Nate Geraci, presidente da The ETF Store, disse que "a estrutura do GBTC é claramente abaixo do ideal, uma vez que as ações não podem ser resgatadas.

"É muito decepcionante que a SEC continue permitindo que qualquer investidor de varejo acesse esse fundo, mas eles não aprovam um ETF de bitcoin à vista que resolveria o problema do desconto. Este é mais um exemplo da absurda disfunção regulatória em torno de todo o ecossistema criptográfico no momento", acrescentou Geraci.

Alguns investidores mantiveram sua fé. A Ark Investment Management, já o terceiro maior acionista do GBTC, com uma participação de quase 1%, comprou esta semana mais US$ 2,8 milhões em ações.

Em outubro, a executiva-chefe da Ark, Cathie Wood, disse que o GBTC estava sendo negociado a um preço de "liquidação", dada a possibilidade de ser convertido em um ETF em algum momento. A Ark, que também está buscando permissão para lançar um ETF à vista, disse que não comenta a atividade diária de negociação.

O segundo maior acionista, com 2,9%, é a BlockFi, plataforma de negociação e empréstimo de cripto que interrompeu as retiradas de depósitos de clientes devido à sua "exposição significativa" à FTX.

Peter Tchir, chefe de macroestratégia da Academy Securities, levantou a possibilidade de a Grayscale buscar permissão para recomprar uma grande quantidade de ações e, em seguida, liquidar o fundo, potencialmente obtendo lucro mais do que suficiente para compensar a perda de receita de taxas e fazer com que os investidores externos se recuperassem no processo.

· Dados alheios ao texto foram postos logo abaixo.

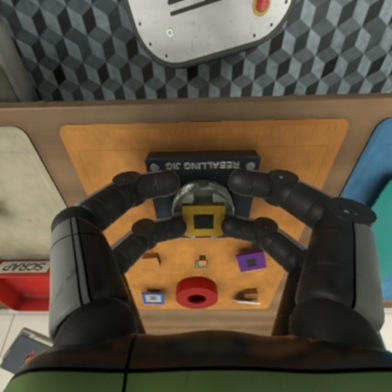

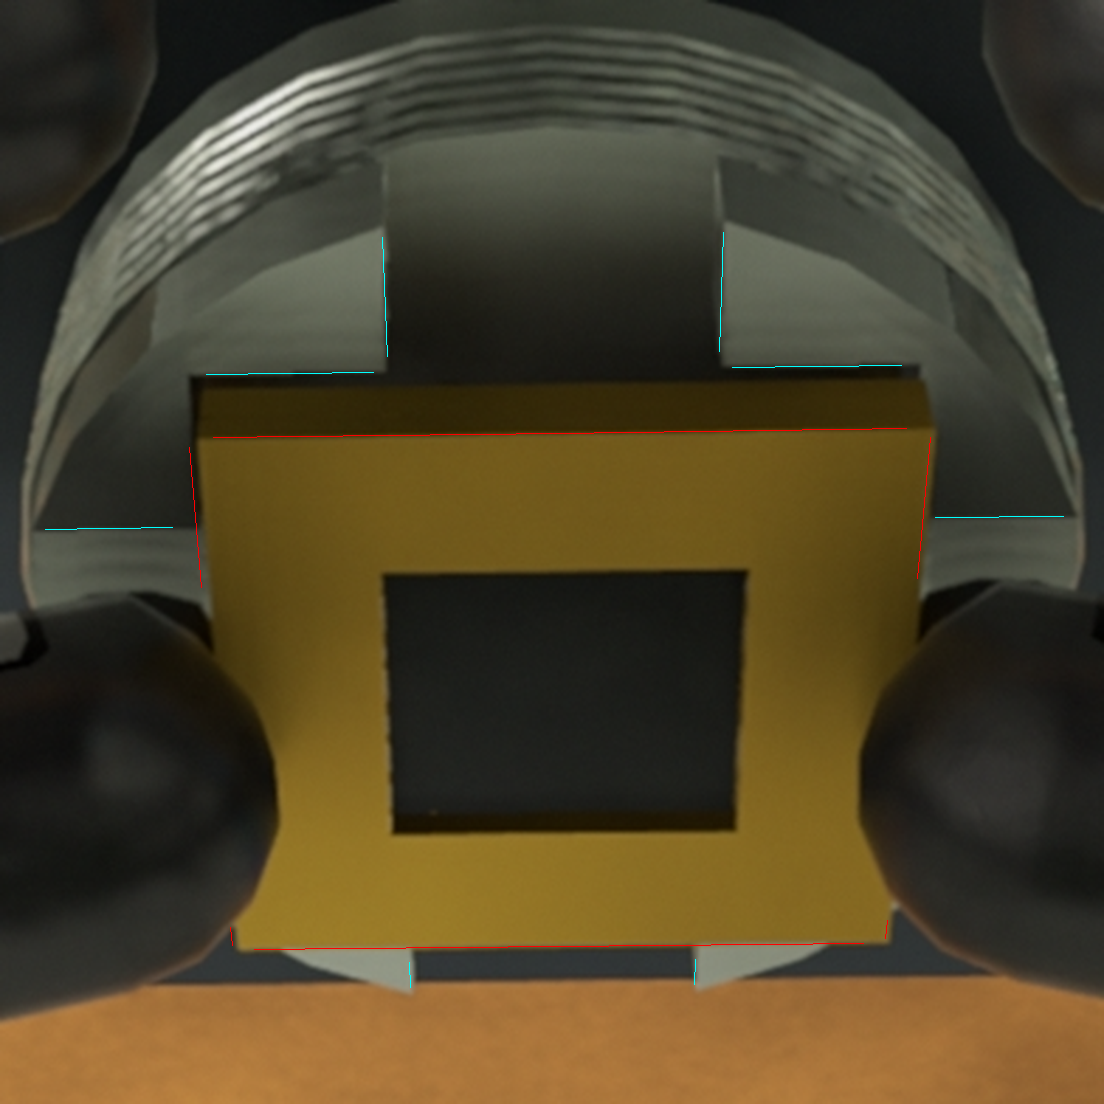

No entanto, Geraci acredita que há todas as chances de o desconto aumentar ainda mais, "especialmente se houver mais contágio da FTX, que pesa sobre o espaço criptográfico como um todo".

No entanto, ele sugeriu que o GBTC "é claramente uma opção melhor do que manter bitcoin em uma bolsa como a FTX, pois os investidores podem operar com confiança de que o bitcoin subjacente está realmente lá".

Além disso, Geraci acredita que o desastre da FTX reforçou o caso pela supervisão regulatória das exchanges de criptomoedas, "acelerando teoricamente o cronograma para a aprovação do ETF de bitcoin à vista".

No entanto, Rosenbluth pensou que a SEC veria o fiasco como uma justificativa de sua posição.

"A SEC viu o spot bitcoin como arriscado e está preocupada com fraude e manipulação", disse ele. "Não tenho certeza se eles ficarão surpresos com esses fatos."

Tradução de Luiz Roberto M. Gonçalves.